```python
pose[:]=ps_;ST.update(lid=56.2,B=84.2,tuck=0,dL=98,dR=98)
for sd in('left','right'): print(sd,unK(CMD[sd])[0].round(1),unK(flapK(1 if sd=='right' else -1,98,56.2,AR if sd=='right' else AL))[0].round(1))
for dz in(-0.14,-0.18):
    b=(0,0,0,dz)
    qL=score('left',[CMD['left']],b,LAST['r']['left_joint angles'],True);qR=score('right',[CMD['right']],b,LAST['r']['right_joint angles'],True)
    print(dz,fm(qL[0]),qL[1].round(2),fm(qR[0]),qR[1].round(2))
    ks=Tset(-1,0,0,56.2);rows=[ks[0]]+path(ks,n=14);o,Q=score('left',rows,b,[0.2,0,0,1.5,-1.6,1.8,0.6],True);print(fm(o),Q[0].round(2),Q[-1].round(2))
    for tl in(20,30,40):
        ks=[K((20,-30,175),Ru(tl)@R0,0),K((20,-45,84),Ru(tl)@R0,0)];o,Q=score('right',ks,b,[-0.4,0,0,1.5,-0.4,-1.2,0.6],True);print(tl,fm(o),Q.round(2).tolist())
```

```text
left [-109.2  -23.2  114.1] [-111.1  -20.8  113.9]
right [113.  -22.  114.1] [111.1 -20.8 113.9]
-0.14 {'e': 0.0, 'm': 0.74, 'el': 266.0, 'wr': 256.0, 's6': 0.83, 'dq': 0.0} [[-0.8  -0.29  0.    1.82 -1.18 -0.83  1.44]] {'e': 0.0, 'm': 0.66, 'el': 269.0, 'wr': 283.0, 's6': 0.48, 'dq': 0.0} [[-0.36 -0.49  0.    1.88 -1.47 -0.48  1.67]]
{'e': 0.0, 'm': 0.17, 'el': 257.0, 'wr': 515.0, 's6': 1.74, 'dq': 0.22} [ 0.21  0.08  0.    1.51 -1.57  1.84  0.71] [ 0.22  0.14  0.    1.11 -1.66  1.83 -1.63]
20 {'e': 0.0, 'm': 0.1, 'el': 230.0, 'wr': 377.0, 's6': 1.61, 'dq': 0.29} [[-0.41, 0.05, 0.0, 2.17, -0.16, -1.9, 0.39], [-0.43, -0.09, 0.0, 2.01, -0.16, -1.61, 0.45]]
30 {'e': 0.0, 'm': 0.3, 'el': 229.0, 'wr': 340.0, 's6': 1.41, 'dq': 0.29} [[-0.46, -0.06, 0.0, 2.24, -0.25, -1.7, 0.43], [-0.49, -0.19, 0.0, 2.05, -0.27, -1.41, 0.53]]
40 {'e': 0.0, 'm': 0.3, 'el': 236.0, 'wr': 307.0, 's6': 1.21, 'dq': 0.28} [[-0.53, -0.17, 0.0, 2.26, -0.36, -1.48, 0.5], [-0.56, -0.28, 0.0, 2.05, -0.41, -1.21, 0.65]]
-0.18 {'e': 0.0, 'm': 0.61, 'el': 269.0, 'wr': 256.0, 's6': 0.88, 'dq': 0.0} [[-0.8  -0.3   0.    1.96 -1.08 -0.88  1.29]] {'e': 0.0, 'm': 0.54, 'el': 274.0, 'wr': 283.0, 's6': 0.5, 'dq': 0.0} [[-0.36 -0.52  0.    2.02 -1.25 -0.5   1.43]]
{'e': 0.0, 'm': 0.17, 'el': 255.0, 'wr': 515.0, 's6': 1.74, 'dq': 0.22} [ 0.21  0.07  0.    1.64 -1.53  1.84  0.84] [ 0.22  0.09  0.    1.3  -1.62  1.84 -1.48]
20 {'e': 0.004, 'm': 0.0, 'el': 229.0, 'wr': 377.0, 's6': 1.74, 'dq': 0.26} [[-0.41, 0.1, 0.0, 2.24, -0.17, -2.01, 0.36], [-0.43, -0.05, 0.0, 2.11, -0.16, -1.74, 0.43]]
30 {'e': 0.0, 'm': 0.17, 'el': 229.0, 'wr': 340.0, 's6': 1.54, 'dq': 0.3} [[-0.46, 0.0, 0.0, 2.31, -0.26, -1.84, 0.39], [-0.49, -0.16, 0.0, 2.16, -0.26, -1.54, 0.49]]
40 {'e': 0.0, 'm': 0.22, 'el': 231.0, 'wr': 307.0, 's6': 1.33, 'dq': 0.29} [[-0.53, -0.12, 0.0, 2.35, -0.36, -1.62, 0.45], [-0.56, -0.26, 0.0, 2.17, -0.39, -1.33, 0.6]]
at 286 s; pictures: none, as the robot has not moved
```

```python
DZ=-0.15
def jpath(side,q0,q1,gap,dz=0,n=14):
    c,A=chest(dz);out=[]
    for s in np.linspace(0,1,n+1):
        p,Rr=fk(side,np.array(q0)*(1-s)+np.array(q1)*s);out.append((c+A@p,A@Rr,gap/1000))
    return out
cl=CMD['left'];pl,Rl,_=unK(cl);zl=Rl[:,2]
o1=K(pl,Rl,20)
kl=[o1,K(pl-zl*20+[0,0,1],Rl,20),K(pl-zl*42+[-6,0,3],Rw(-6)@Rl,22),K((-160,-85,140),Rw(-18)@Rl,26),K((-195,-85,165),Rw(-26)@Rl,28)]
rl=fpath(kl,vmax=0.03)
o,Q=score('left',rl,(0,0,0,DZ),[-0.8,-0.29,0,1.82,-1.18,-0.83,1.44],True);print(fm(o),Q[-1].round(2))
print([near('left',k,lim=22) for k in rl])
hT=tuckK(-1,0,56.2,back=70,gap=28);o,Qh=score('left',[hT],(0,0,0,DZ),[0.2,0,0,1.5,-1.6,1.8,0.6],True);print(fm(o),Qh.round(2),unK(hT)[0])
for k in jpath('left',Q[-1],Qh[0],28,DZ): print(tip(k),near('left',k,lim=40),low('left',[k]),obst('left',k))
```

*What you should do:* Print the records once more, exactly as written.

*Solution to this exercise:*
```python
pose[:]=ps_;ST.update(lid=56.2,B=84.2,tuck=0,dL=98,dR=98)
for sd in('left','right'): print(sd,unK(CMD[sd])[0].round(1),unK(flapK(1 if sd=='right' else -1,98,56.2,AR if sd=='right' else AL))[0].round(1))
for dz in(-0.14,-0.18):
    b=(0,0,0,dz)
    qL=score('left',[CMD['left']],b,LAST['r']['left_joint angles'],True);qR=score('right',[CMD['right']],b,LAST['r']['right_joint angles'],True)
    print(dz,fm(qL[0]),qL[1].round(2),fm(qR[0]),qR[1].round(2))
    ks=Tset(-1,0,0,56.2);rows=[ks[0]]+path(ks,n=14);o,Q=score('left',rows,b,[0.2,0,0,1.5,-1.6,1.8,0.6],True);print(fm(o),Q[0].round(2),Q[-1].round(2))
    for tl in(20,30,40):
        ks=[K((20,-30,175),Ru(tl)@R0,0),K((20,-45,84),Ru(tl)@R0,0)];o,Q=score('right',ks,b,[-0.4,0,0,1.5,-0.4,-1.2,0.6],True);print(tl,fm(o),Q.round(2).tolist())
```

```text
left [-109.2  -23.2  114.1] [-111.1  -20.8  113.9]
right [113.  -22.  114.1] [111.1 -20.8 113.9]
-0.14 {'e': 0.0, 'm': 0.74, 'el': 266.0, 'wr': 256.0, 's6': 0.83, 'dq': 0.0} [[-0.8  -0.29  0.    1.82 -1.18 -0.83  1.44]] {'e': 0.0, 'm': 0.66, 'el': 269.0, 'wr': 283.0, 's6': 0.48, 'dq': 0.0} [[-0.36 -0.49  0.    1.88 -1.47 -0.48  1.67]]
{'e': 0.0, 'm': 0.17, 'el': 257.0, 'wr': 515.0, 's6': 1.74, 'dq': 0.22} [ 0.21  0.08  0.    1.51 -1.57  1.84  0.71] [ 0.22  0.14  0.    1.11 -1.66  1.83 -1.63]
20 {'e': 0.0, 'm': 0.1, 'el': 230.0, 'wr': 377.0, 's6': 1.61, 'dq': 0.29} [[-0.41, 0.05, 0.0, 2.17, -0.16, -1.9, 0.39], [-0.43, -0.09, 0.0, 2.01, -0.16, -1.61, 0.45]]
30 {'e': 0.0, 'm': 0.3, 'el': 229.0, 'wr': 340.0, 's6': 1.41, 'dq': 0.29} [[-0.46, -0.06, 0.0, 2.24, -0.25, -1.7, 0.43], [-0.49, -0.19, 0.0, 2.05, -0.27, -1.41, 0.53]]
40 {'e': 0.0, 'm': 0.3, 'el': 236.0, 'wr': 307.0, 's6': 1.21, 'dq': 0.28} [[-0.53, -0.17, 0.0, 2.26, -0.36, -1.48, 0.5], [-0.56, -0.28, 0.0, 2.05, -0.41, -1.21, 0.65]]
-0.18 {'e': 0.0, 'm': 0.61, 'el': 269.0, 'wr': 256.0, 's6': 0.88, 'dq': 0.0} [[-0.8  -0.3   0.    1.96 -1.08 -0.88  1.29]] {'e': 0.0, 'm': 0.54, 'el': 274.0, 'wr': 283.0, 's6': 0.5, 'dq': 0.0} [[-0.36 -0.52  0.    2.02 -1.25 -0.5   1.43]]
{'e': 0.0, 'm': 0.17, 'el': 255.0, 'wr': 515.0, 's6': 1.74, 'dq': 0.22} [ 0.21  0.07  0.    1.64 -1.53  1.84  0.84] [ 0.22  0.09  0.    1.3  -1.62  1.84 -1.48]
20 {'e': 0.004, 'm': 0.0, 'el': 229.0, 'wr': 377.0, 's6': 1.74, 'dq': 0.26} [[-0.41, 0.1, 0.0, 2.24, -0.17, -2.01, 0.36], [-0.43, -0.05, 0.0, 2.11, -0.16, -1.74, 0.43]]
30 {'e': 0.0, 'm': 0.17, 'el': 229.0, 'wr': 340.0, 's6': 1.54, 'dq': 0.3} [[-0.46, 0.0, 0.0, 2.31, -0.26, -1.84, 0.39], [-0.49, -0.16, 0.0, 2.16, -0.26, -1.54, 0.49]]
40 {'e': 0.0, 'm': 0.22, 'el': 231.0, 'wr': 307.0, 's6': 1.33, 'dq': 0.29} [[-0.53, -0.12, 0.0, 2.35, -0.36, -1.62, 0.45], [-0.56, -0.26, 0.0, 2.17, -0.39, -1.33, 0.6]]
at 286 s; pictures: none, as the robot has not moved
```

```python
DZ=-0.15
def jpath(side,q0,q1,gap,dz=0,n=14):
    c,A=chest(dz);out=[]
    for s in np.linspace(0,1,n+1):
        p,Rr=fk(side,np.array(q0)*(1-s)+np.array(q1)*s);out.append((c+A@p,A@Rr,gap/1000))
    return out
cl=CMD['left'];pl,Rl,_=unK(cl);zl=Rl[:,2]
o1=K(pl,Rl,20)
kl=[o1,K(pl-zl*20+[0,0,1],Rl,20),K(pl-zl*42+[-6,0,3],Rw(-6)@Rl,22),K((-160,-85,140),Rw(-18)@Rl,26),K((-195,-85,165),Rw(-26)@Rl,28)]
rl=fpath(kl,vmax=0.03)
o,Q=score('left',rl,(0,0,0,DZ),[-0.8,-0.29,0,1.82,-1.18,-0.83,1.44],True);print(fm(o),Q[-1].round(2))
print([near('left',k,lim=22) for k in rl])
hT=tuckK(-1,0,56.2,back=70,gap=28);o,Qh=score('left',[hT],(0,0,0,DZ),[0.2,0,0,1.5,-1.6,1.8,0.6],True);print(fm(o),Qh.round(2),unK(hT)[0])
for k in jpath('left',Q[-1],Qh[0],28,DZ): print(tip(k),near('left',k,lim=40),low('left',[k]),obst('left',k))
```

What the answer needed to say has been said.